VACATING ‘UNJUST’ CONVICTIONS: Spurred by difficulties vacating convictions from prosecutions that involved officers from the former Gun Trace Task Force, a group of prosecutors and criminal justice reform advocates are supporting legislation to create a new mechanism in the law, Heather Cobun of the Daily Record reports.
HOGAN BILL TO EXPAND P-TECH DIES: Gov. Larry Hogan’s legislation to expand the number of schools participating in the state’s technology education program died late Tuesday in a Senate committee — sparking harsh criticism from the governor’s office. Sen. Paul Pinsky, a Prince George’s County Democrat, said the Education, Health and Environmental Affairs Committee, which he chairs, voted down the bill, which would have allowed more schools to participate in the state’s P-TECH program, Luke Broadwater reports in the Sun.
KIRWAN PLAN GETS CONGRESSMEN’s SUPPORT: Maryland’s congressional delegation has voiced strong support for a sweeping plan to reform the state’s educational system. In a meeting in the House on Tuesday with some of the state’s congressional delegation, commission chairman Brit Kirwan, former president of the University of Maryland, College Park and former chancellor of the University System of Maryland, said the state’s educational system is “mediocre” and more needs to be done to strengthen it, Carolina Velloso of the Capital News Service reports.
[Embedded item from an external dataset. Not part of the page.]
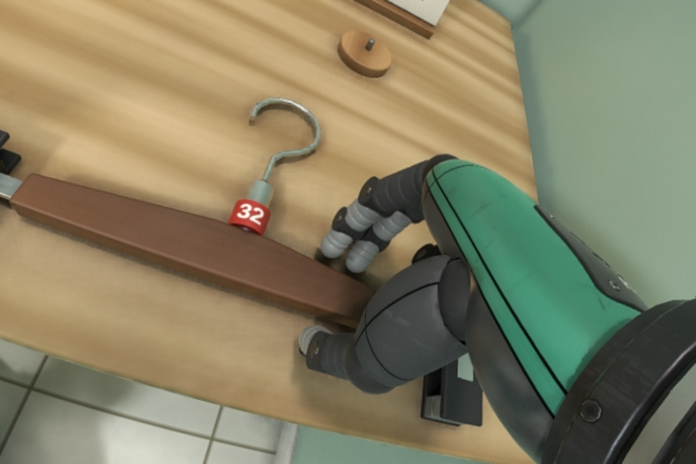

OPINION: U.S. REP. CUMMINGS REDEEMS HEARING: Sun TV critic David Zurawik writes that after a day of raw, nasty, partisan mud wrestling that made you want to weep at the sorry state of American politics, Maryland Congressman Elijah Cummings stepped up at the end of the Michael Cohen TV hearing and redeemed the whole sad spectacle with his passionate and poetic plea for a better America.